4. The composite porous bone scaffold according to claim 1 or 2, wherein the porosity of the pores and through-holes spread over the primary scaffold is between 50% and 90%, preferably between 57% and 70%; the aperture of the pore and the through hole is 0.40 mm-0.90 mm, preferably 0.40 mm-0.70 mm.

5. The composite porous bone scaffold according to claim 1 or 2 comprising 10-20 wt% of BBG powder having a particle size distribution of 12-90 μm and 80-90 wt% of PCL powder having a particle size distribution of 28-200 μm.

6. The composite porous bone scaffold according to claim 1 or 2, wherein the BBG powder is prepared by a conventional melt quenching method and comprises the following components in percentage by mass: b is₂O₃：45～60％、MgO：2～8％、CaO：15～25％、Na₂O：3～10％、K₂O: 10-15% and SrO: 1-8%; or

The BBG powder further comprises ZnO: 0.5 to 2 percent.

7. A preparation method of a BBG/PCL composite porous bone scaffold comprises the following steps:

8. The method of claim 7, wherein the predetermined parameters include: the preheating temperature is 40-50 ℃, the laser power is 2-15W, the scanning speed is 500-3000 mm/s, the scanning interval is 0.1-0.2 mm, and the thickness of the powder layer is 0.1-0.2 mm.

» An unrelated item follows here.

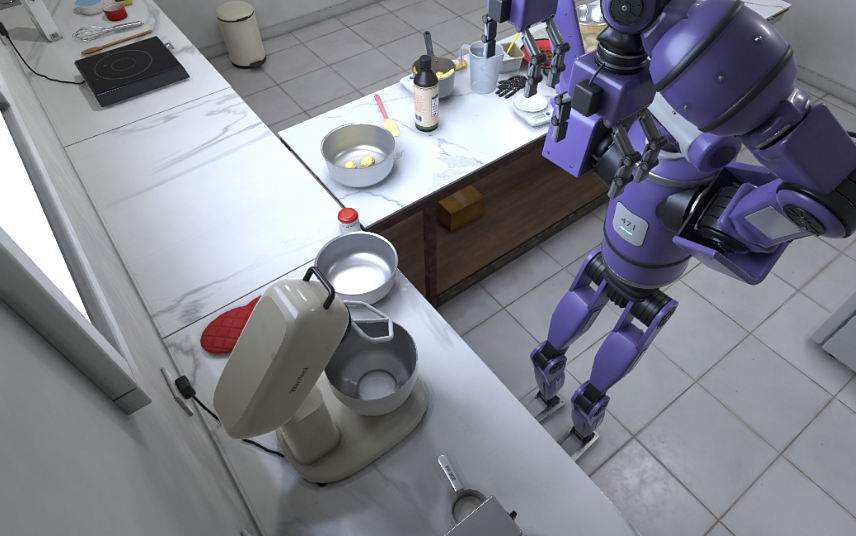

9. A powder composition for a bone scaffold comprising 5-20 wt% of BBG powder and 80-95 wt% of PCL powder, wherein the BBG powder has a particle size distribution of 12-90 μm and the PCL powder has a particle size distribution of 28-200 μm.

10. The powder composition for bone scaffolds according to claim 9, wherein the BBG powder is prepared by a conventional melt quenching method, and comprises the following components in percentage by mass: b is₂O₃：45～60％、MgO：2～8％、CaO：15～25％、Na₂O：3～10％、K₂O: 10-15% and SrO: 1-8%; or

The BBG powder further comprises ZnO: 0.5 to 2 percent.

The application of BBG in improving the adsorption performance of PCL on protein is to uniformly mix BBG powder and PCL powder and then prepare the BBG/PCL composite porous bone scaffold through selective laser sintering, wherein the BBG powder accounts for more than 5% of the BBG/PCL composite porous bone scaffold by mass.